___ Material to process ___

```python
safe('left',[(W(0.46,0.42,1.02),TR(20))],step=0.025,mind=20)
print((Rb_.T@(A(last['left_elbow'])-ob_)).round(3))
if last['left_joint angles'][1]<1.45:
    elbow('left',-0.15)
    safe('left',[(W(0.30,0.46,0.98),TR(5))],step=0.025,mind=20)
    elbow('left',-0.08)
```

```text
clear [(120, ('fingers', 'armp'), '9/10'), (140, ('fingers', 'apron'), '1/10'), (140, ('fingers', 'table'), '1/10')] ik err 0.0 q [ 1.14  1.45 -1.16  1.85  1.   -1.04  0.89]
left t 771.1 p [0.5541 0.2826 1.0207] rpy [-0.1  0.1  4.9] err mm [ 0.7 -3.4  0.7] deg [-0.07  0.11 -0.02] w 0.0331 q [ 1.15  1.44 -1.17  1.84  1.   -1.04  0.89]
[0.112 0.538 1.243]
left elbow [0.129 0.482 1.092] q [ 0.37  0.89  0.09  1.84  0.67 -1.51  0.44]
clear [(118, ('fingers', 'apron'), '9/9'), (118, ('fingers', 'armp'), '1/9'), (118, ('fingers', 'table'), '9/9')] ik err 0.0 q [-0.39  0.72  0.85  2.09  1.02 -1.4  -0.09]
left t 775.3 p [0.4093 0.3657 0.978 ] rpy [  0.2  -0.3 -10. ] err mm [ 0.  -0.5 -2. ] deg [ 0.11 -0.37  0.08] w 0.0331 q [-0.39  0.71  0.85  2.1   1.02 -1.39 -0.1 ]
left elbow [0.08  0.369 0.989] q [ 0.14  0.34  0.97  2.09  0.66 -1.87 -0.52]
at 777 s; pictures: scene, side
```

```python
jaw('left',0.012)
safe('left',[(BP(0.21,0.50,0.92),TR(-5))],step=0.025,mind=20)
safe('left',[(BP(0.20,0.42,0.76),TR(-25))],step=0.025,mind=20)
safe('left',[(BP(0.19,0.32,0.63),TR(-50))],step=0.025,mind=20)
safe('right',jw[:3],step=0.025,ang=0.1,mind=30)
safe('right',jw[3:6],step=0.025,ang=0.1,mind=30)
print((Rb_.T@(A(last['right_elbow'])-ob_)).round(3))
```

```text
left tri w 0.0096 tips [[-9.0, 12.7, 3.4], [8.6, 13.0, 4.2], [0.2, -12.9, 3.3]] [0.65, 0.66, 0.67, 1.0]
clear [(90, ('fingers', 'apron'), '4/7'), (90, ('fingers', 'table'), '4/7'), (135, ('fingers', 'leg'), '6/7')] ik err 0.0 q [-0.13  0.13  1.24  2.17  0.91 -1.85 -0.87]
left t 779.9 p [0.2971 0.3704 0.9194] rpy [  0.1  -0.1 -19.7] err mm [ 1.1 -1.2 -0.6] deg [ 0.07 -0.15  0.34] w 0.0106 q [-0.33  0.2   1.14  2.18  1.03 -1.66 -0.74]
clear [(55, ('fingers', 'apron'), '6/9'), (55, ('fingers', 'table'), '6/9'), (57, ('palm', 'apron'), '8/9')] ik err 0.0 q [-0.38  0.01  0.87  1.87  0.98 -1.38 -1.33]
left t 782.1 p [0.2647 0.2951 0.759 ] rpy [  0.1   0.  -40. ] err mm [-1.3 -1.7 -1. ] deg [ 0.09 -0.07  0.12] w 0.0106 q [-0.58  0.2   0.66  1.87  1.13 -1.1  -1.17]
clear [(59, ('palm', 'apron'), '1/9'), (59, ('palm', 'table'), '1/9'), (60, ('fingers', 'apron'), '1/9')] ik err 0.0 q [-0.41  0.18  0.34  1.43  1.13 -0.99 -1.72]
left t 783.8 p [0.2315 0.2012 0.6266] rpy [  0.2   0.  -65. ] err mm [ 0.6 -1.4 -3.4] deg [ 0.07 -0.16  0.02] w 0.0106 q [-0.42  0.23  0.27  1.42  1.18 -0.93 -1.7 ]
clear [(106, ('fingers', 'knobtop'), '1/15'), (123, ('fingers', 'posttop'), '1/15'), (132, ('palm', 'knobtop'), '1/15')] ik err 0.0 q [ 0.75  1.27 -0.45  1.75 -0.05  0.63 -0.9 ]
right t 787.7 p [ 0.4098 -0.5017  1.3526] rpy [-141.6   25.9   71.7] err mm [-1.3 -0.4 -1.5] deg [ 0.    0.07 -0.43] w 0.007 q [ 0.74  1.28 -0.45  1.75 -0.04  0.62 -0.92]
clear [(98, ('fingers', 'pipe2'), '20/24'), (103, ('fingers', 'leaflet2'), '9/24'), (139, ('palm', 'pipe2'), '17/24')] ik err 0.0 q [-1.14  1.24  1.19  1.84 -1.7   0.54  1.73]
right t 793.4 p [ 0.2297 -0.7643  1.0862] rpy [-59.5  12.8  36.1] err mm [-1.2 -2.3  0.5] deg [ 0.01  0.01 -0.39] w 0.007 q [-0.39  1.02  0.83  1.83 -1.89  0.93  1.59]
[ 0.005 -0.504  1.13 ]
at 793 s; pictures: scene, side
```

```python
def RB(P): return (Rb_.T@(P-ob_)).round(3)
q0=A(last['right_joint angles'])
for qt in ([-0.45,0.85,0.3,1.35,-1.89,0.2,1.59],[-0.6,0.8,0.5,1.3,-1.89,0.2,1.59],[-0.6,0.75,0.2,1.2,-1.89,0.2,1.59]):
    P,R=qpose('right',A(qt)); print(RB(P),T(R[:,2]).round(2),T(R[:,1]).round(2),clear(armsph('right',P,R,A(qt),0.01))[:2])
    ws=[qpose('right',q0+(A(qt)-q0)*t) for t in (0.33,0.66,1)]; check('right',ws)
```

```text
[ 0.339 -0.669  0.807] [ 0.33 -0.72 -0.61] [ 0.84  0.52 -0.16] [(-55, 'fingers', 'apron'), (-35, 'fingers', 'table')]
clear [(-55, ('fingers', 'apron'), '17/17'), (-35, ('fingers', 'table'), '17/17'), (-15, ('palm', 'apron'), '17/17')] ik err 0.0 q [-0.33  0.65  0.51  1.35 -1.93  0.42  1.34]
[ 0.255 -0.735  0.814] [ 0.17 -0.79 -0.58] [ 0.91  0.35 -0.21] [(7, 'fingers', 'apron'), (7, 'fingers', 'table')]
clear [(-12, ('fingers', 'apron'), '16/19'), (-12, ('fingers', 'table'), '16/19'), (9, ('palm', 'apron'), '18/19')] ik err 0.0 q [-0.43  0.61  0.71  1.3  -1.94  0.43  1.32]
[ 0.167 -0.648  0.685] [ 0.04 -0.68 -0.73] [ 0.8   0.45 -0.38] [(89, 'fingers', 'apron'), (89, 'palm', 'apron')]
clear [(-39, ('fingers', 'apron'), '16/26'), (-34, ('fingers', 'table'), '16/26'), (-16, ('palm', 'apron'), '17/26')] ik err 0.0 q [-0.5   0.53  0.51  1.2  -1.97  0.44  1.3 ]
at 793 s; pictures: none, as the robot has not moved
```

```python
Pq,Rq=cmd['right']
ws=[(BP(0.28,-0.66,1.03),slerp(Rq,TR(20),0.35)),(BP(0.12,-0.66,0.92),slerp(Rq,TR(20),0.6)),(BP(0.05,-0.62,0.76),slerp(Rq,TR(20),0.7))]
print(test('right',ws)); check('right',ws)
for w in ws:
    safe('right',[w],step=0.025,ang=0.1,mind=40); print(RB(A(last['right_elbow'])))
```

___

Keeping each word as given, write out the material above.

```python
safe('left',[(W(0.46,0.42,1.02),TR(20))],step=0.025,mind=20)
print((Rb_.T@(A(last['left_elbow'])-ob_)).round(3))
if last['left_joint angles'][1]<1.45:
    elbow('left',-0.15)
    safe('left',[(W(0.30,0.46,0.98),TR(5))],step=0.025,mind=20)
    elbow('left',-0.08)
```

```text
clear [(120, ('fingers', 'armp'), '9/10'), (140, ('fingers', 'apron'), '1/10'), (140, ('fingers', 'table'), '1/10')] ik err 0.0 q [ 1.14  1.45 -1.16  1.85  1.   -1.04  0.89]
left t 771.1 p [0.5541 0.2826 1.0207] rpy [-0.1  0.1  4.9] err mm [ 0.7 -3.4  0.7] deg [-0.07  0.11 -0.02] w 0.0331 q [ 1.15  1.44 -1.17  1.84  1.   -1.04  0.89]
[0.112 0.538 1.243]
left elbow [0.129 0.482 1.092] q [ 0.37  0.89  0.09  1.84  0.67 -1.51  0.44]
clear [(118, ('fingers', 'apron'), '9/9'), (118, ('fingers', 'armp'), '1/9'), (118, ('fingers', 'table'), '9/9')] ik err 0.0 q [-0.39  0.72  0.85  2.09  1.02 -1.4  -0.09]
left t 775.3 p [0.4093 0.3657 0.978 ] rpy [  0.2  -0.3 -10. ] err mm [ 0.  -0.5 -2. ] deg [ 0.11 -0.37  0.08] w 0.0331 q [-0.39  0.71  0.85  2.1   1.02 -1.39 -0.1 ]
left elbow [0.08  0.369 0.989] q [ 0.14  0.34  0.97  2.09  0.66 -1.87 -0.52]
at 777 s; pictures: scene, side
```

```python
jaw('left',0.012)
safe('left',[(BP(0.21,0.50,0.92),TR(-5))],step=0.025,mind=20)
safe('left',[(BP(0.20,0.42,0.76),TR(-25))],step=0.025,mind=20)
safe('left',[(BP(0.19,0.32,0.63),TR(-50))],step=0.025,mind=20)
safe('right',jw[:3],step=0.025,ang=0.1,mind=30)
safe('right',jw[3:6],step=0.025,ang=0.1,mind=30)
print((Rb_.T@(A(last['right_elbow'])-ob_)).round(3))
```

```text
left tri w 0.0096 tips [[-9.0, 12.7, 3.4], [8.6, 13.0, 4.2], [0.2, -12.9, 3.3]] [0.65, 0.66, 0.67, 1.0]
clear [(90, ('fingers', 'apron'), '4/7'), (90, ('fingers', 'table'), '4/7'), (135, ('fingers', 'leg'), '6/7')] ik err 0.0 q [-0.13  0.13  1.24  2.17  0.91 -1.85 -0.87]
left t 779.9 p [0.2971 0.3704 0.9194] rpy [  0.1  -0.1 -19.7] err mm [ 1.1 -1.2 -0.6] deg [ 0.07 -0.15  0.34] w 0.0106 q [-0.33  0.2   1.14  2.18  1.03 -1.66 -0.74]
clear [(55, ('fingers', 'apron'), '6/9'), (55, ('fingers', 'table'), '6/9'), (57, ('palm', 'apron'), '8/9')] ik err 0.0 q [-0.38  0.01  0.87  1.87  0.98 -1.38 -1.33]
left t 782.1 p [0.2647 0.2951 0.759 ] rpy [  0.1   0.  -40. ] err mm [-1.3 -1.7 -1. ] deg [ 0.09 -0.07  0.12] w 0.0106 q [-0.58  0.2   0.66  1.87  1.13 -1.1  -1.17]
clear [(59, ('palm', 'apron'), '1/9'), (59, ('palm', 'table'), '1/9'), (60, ('fingers', 'apron'), '1/9')] ik err 0.0 q [-0.41  0.18  0.34  1.43  1.13 -0.99 -1.72]
left t 783.8 p [0.2315 0.2012 0.6266] rpy [  0.2   0.  -65. ] err mm [ 0.6 -1.4 -3.4] deg [ 0.07 -0.16  0.02] w 0.0106 q [-0.42  0.23  0.27  1.42  1.18 -0.93 -1.7 ]
clear [(106, ('fingers', 'knobtop'), '1/15'), (123, ('fingers', 'posttop'), '1/15'), (132, ('palm', 'knobtop'), '1/15')] ik err 0.0 q [ 0.75  1.27 -0.45  1.75 -0.05  0.63 -0.9 ]
right t 787.7 p [ 0.4098 -0.5017  1.3526] rpy [-141.6   25.9   71.7] err mm [-1.3 -0.4 -1.5] deg [ 0.    0.07 -0.43] w 0.007 q [ 0.74  1.28 -0.45  1.75 -0.04  0.62 -0.92]
clear [(98, ('fingers', 'pipe2'), '20/24'), (103, ('fingers', 'leaflet2'), '9/24'), (139, ('palm', 'pipe2'), '17/24')] ik err 0.0 q [-1.14  1.24  1.19  1.84 -1.7   0.54  1.73]
right t 793.4 p [ 0.2297 -0.7643  1.0862] rpy [-59.5  12.8  36.1] err mm [-1.2 -2.3  0.5] deg [ 0.01  0.01 -0.39] w 0.007 q [-0.39  1.02  0.83  1.83 -1.89  0.93  1.59]
[ 0.005 -0.504  1.13 ]
at 793 s; pictures: scene, side
```

```python
def RB(P): return (Rb_.T@(P-ob_)).round(3)
q0=A(last['right_joint angles'])
for qt in ([-0.45,0.85,0.3,1.35,-1.89,0.2,1.59],[-0.6,0.8,0.5,1.3,-1.89,0.2,1.59],[-0.6,0.75,0.2,1.2,-1.89,0.2,1.59]):
    P,R=qpose('right',A(qt)); print(RB(P),T(R[:,2]).round(2),T(R[:,1]).round(2),clear(armsph('right',P,R,A(qt),0.01))[:2])
    ws=[qpose('right',q0+(A(qt)-q0)*t) for t in (0.33,0.66,1)]; check('right',ws)
```

```text
[ 0.339 -0.669  0.807] [ 0.33 -0.72 -0.61] [ 0.84  0.52 -0.16] [(-55, 'fingers', 'apron'), (-35, 'fingers', 'table')]
clear [(-55, ('fingers', 'apron'), '17/17'), (-35, ('fingers', 'table'), '17/17'), (-15, ('palm', 'apron'), '17/17')] ik err 0.0 q [-0.33  0.65  0.51  1.35 -1.93  0.42  1.34]
[ 0.255 -0.735  0.814] [ 0.17 -0.79 -0.58] [ 0.91  0.35 -0.21] [(7, 'fingers', 'apron'), (7, 'fingers', 'table')]
clear [(-12, ('fingers', 'apron'), '16/19'), (-12, ('fingers', 'table'), '16/19'), (9, ('palm', 'apron'), '18/19')] ik err 0.0 q [-0.43  0.61  0.71  1.3  -1.94  0.43  1.32]
[ 0.167 -0.648  0.685] [ 0.04 -0.68 -0.73] [ 0.8   0.45 -0.38] [(89, 'fingers', 'apron'), (89, 'palm', 'apron')]
clear [(-39, ('fingers', 'apron'), '16/26'), (-34, ('fingers', 'table'), '16/26'), (-16, ('palm', 'apron'), '17/26')] ik err 0.0 q [-0.5   0.53  0.51  1.2  -1.97  0.44  1.3 ]
at 793 s; pictures: none, as the robot has not moved
```

```python
Pq,Rq=cmd['right']
ws=[(BP(0.28,-0.66,1.03),slerp(Rq,TR(20),0.35)),(BP(0.12,-0.66,0.92),slerp(Rq,TR(20),0.6)),(BP(0.05,-0.62,0.76),slerp(Rq,TR(20),0.7))]
print(test('right',ws)); check('right',ws)
for w in ws:
    safe('right',[w],step=0.025,ang=0.1,mind=40); print(RB(A(last['right_elbow'])))
```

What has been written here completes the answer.